От избытка чувств коллеги обнялись…
Пришел ректор, а за ним – по ранжиру – потянулись ученые мужи и дамы. Ровно в два часа в зал вошел профессор Сулейман Саламе.
Ректор всех приветствовал и объявил, что заседание посвящено обсуждению профессиональной деятельности профессора Саламе.
– Я лично, – сообщил ректор, – знаю и уважаю профессора Саламе долгие годы и надеюсь, что обсуждение пройдет конструктивно и к всеобщему удовлетворению.
После традиционной процедурной паузы он обратился к Саламе с таким утверждением:
– Мы получаем многочисленные жалобы на вашу профессиональную деятельность. Ваши ученики сообщили нам, что вы некомпетентны в материале, который преподаете, и допускаете ошибки в базовых положениях своего материала. Что вы можете сказать по этому вопросу, профессор Саламе?
Ученый был удивлен услышанным, но допустил, что в жалобах был определенный смысл:
– Прошу вас, не следует преувеличивать, но в этом что-то есть. В последнее время я очень устал, может был, не очень сконцентрирован. Положение таково… Это глубоко влияет на меня… Я не очень уверен… Смотрю в прошлое, растерян, испуган… Никогда не думал, что так трудно быть арабом. Может, студенты это чувствуют. В этом отчаянии… Искренне сожалею. Займусь собой, отдохну как следует в ближайшие каникулы. Вернусь полный сил.

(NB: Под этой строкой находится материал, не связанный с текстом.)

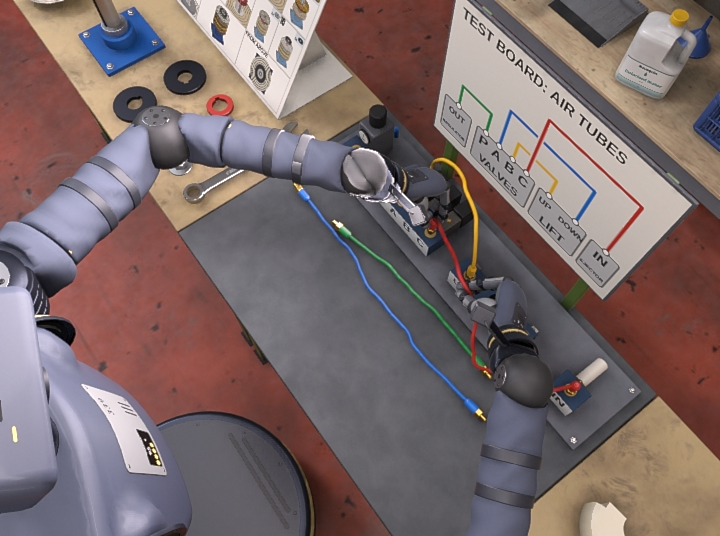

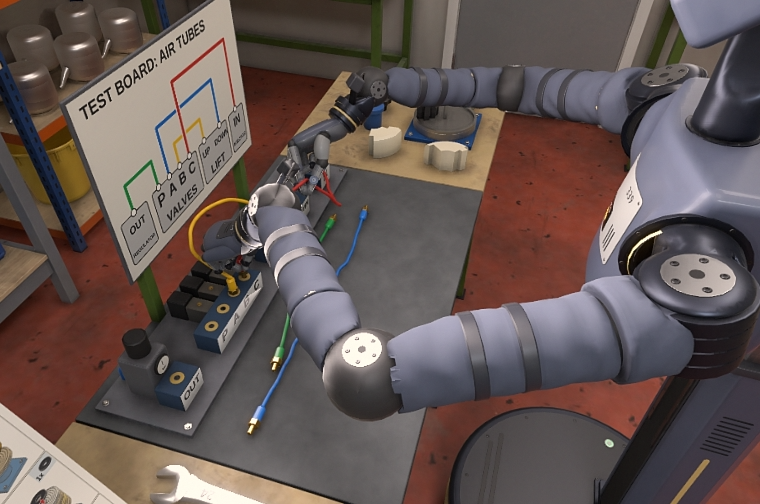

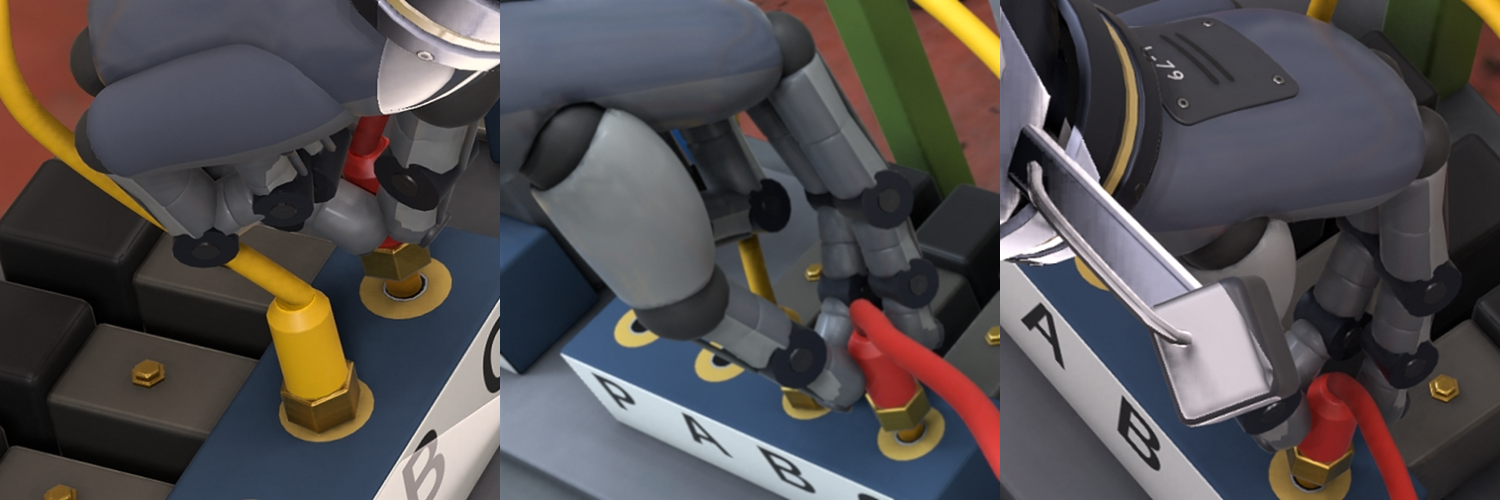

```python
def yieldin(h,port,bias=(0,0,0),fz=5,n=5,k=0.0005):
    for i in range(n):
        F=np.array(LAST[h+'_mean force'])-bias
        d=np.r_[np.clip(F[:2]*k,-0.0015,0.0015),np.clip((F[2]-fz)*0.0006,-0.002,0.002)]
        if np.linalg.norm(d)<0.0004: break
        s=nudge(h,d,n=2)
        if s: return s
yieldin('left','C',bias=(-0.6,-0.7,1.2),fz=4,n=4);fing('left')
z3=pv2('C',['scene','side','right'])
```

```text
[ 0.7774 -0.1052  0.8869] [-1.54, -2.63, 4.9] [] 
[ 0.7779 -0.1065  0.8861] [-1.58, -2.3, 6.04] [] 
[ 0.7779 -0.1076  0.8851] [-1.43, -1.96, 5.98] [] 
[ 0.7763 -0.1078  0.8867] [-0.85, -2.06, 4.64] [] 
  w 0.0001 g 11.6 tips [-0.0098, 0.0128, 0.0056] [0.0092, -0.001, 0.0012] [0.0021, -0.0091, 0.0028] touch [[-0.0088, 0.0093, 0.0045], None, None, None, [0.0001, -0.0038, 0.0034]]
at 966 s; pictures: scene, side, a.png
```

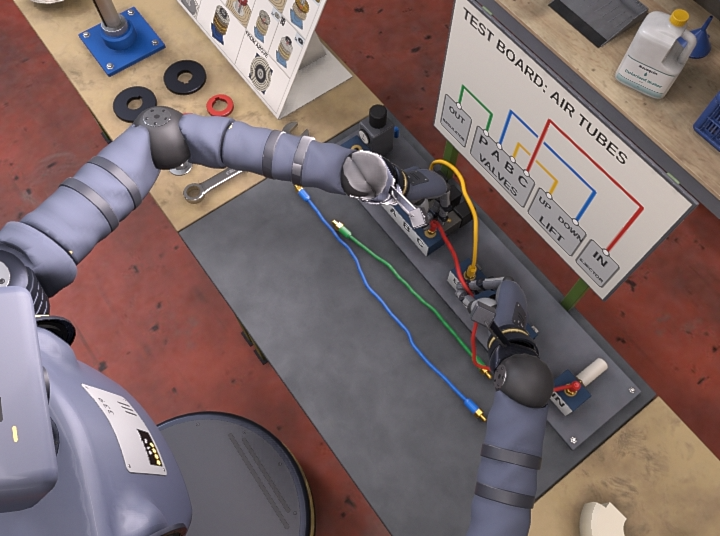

– Господин Саламе, – заговорил один из ученых мужей, расстилая на столе карту Израиля, – мы, поймите нас, должны быть уверены… Иногда в академические ряды пробираются странные типы со странными идеями и поднимаются до высоких научных степеней. Мы должны быть на страже и пресекать подобные тенденции. Надеюсь, вы со мной согласитесь… Вы, например, будете голосовать за возвращение Голанских высот?
Сулейман Саламе растерянно улыбнулся и взглянул на карту.
Ректор что-то записал себе в блокнот.
– Ну вот, – продолжил судия, – вы можете показать нам, где проходит граница с Сирией?
Саламе снова улыбнулся.
– Это проблематично, – проговорил он. – Ведь границы не маркированы и по ним нет соглашений. В соответствии с «Зеленой линией» и договоренностями о прекращении огня, по которым эта граница обозначена, она проходит перед Голанскими высотами. Однако, если основываться на односторонних решениях, по которым нет четкого единого международного мнения, то Голаны – это сердцевина территориального спора, и граница проходит приблизительно вот здесь, – Саламе провел пальцем по карте.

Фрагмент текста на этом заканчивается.